Dr Virmani told Governance Now in January 2014 that several CMDs of the oil marketing companies had told him that they had enough information on their records to separate LPG cylinder delivery from subsidy without any need of UID, if they were given a clear mandate to do so! 
 
Privacy
 
The legal framework on Aadhaar waver privacy provisions in two cases: on the direction of a court not below the level of district judge or direction of an official of the central government not below the level of joint secretary in case of ‘national security’. It doesn’t define national security, leaving it to the government. This could be potentially misused by the government to track dissenters, opponents.  
 
When the UPA government drafted the National Identification Authority of India (NIAI) Bill, 2010, it was sent to a parliamentary standing committee on finance headed by BJP’s Yashwant Sinha.
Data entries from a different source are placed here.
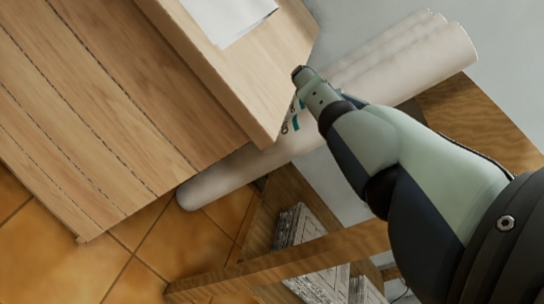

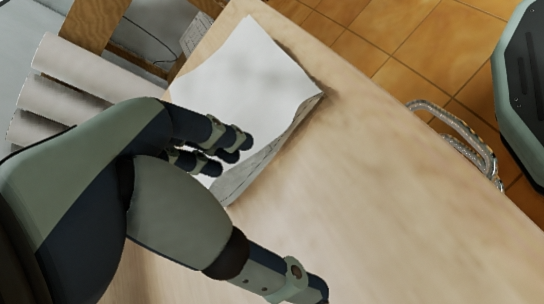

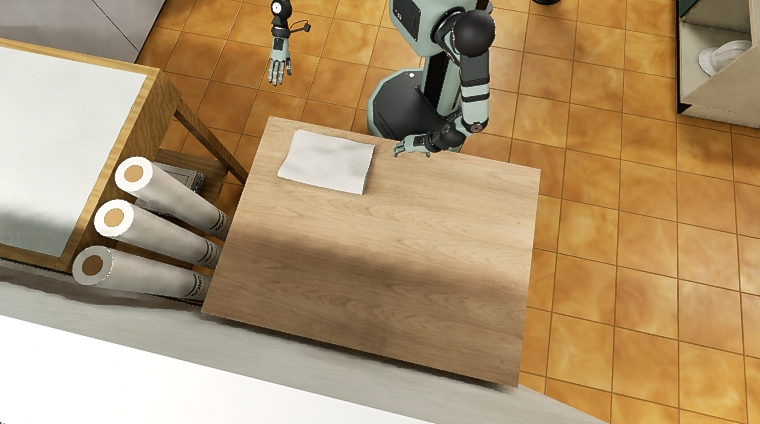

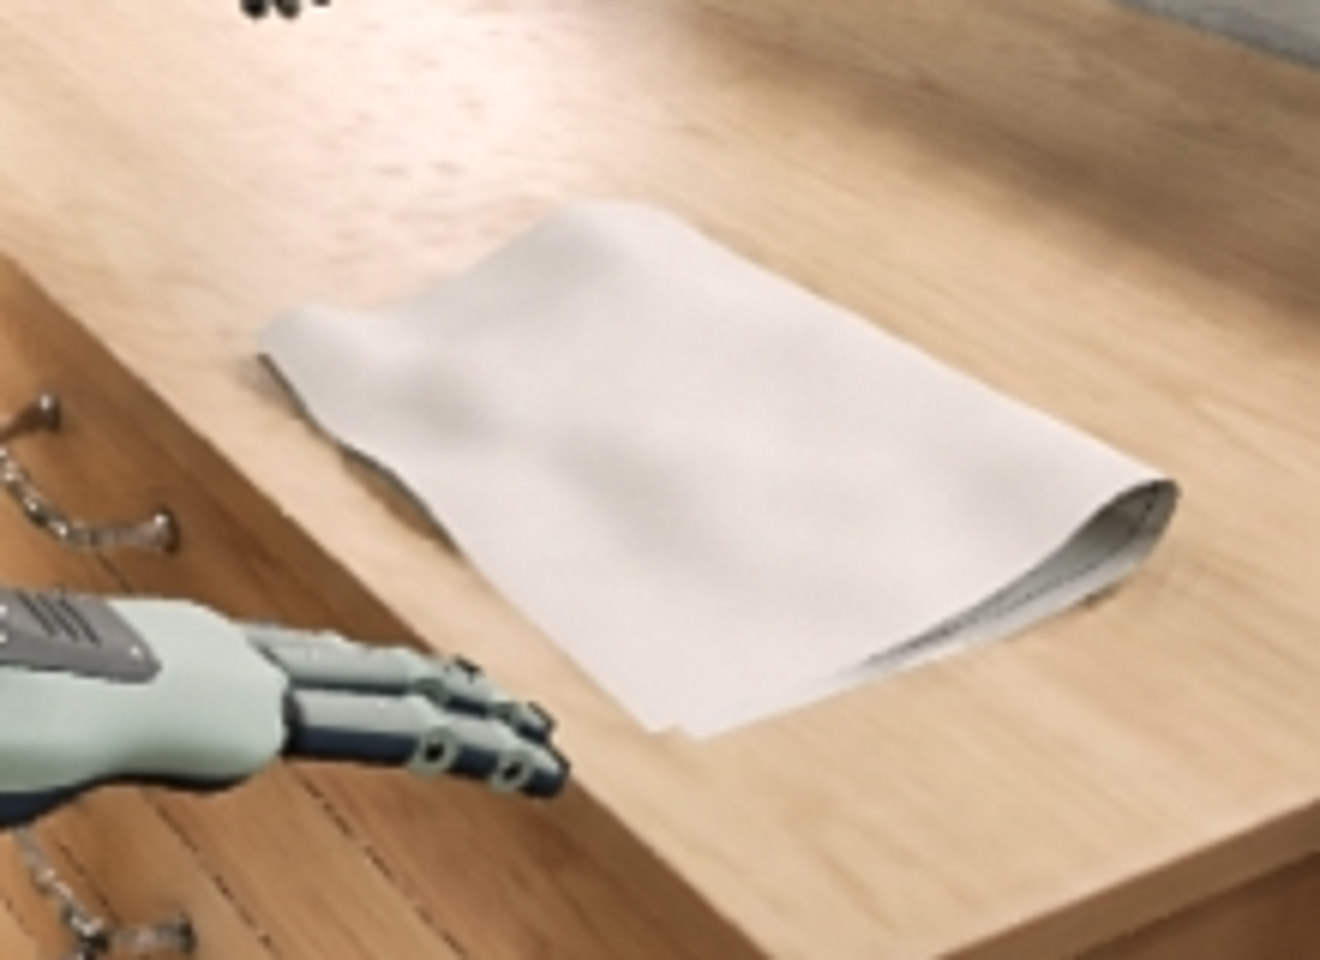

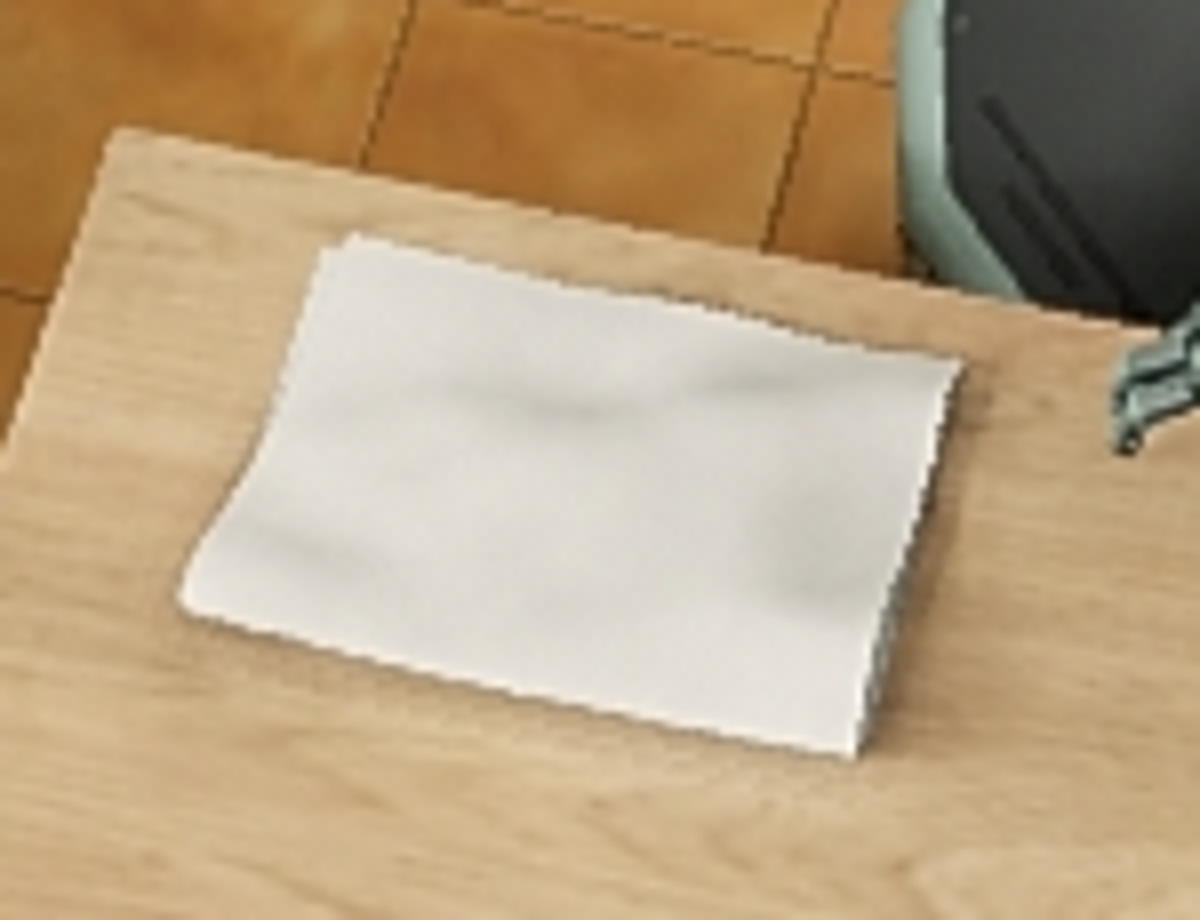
The committee noted, “Enactment of national data protection law… is a prerequisite for any law that deals with large scale collection of information from individuals and its linkages across separate databases”. 
 
That in absence of data protection legislation, it would be difficult to deal with issues of access, misuse of personal information, surveillance, profiling, linking and matching of databases and securing confidentiality of information, the committee said. The right to privacy legislation is still in the draft stage. It has been put on the back burner by the present government.
 
Legal recourse
 
In 2012 the government appointed a committee headed by justice AP Shah on preparing a legal framework for right to privacy. Justice Shah headed committee proposed that the country should have a law on privacy which should provide for setting up office of privacy commissioner, where people can appeal and find a legal recourse. 
 
The NDA government, in the present bill, has barred all citizens from approaching any court for taking cognizance of offence punishable under this Act. It is only UIDAI or an official authorized by the UIDAI who can make a complaint in a court (not inferior to chief metropolitan magistrate). “This will present a conflict of interest as under the Bill the UID Authority is itself responsible for the security and confidentiality of identity information and authentication records. This Clause should be dropped,” said Jairam Ramesh in one of his nine amendments to the Aadhaar Bill. 
 
So till the time the government gets serious about the privacy legislation you can't go to a court.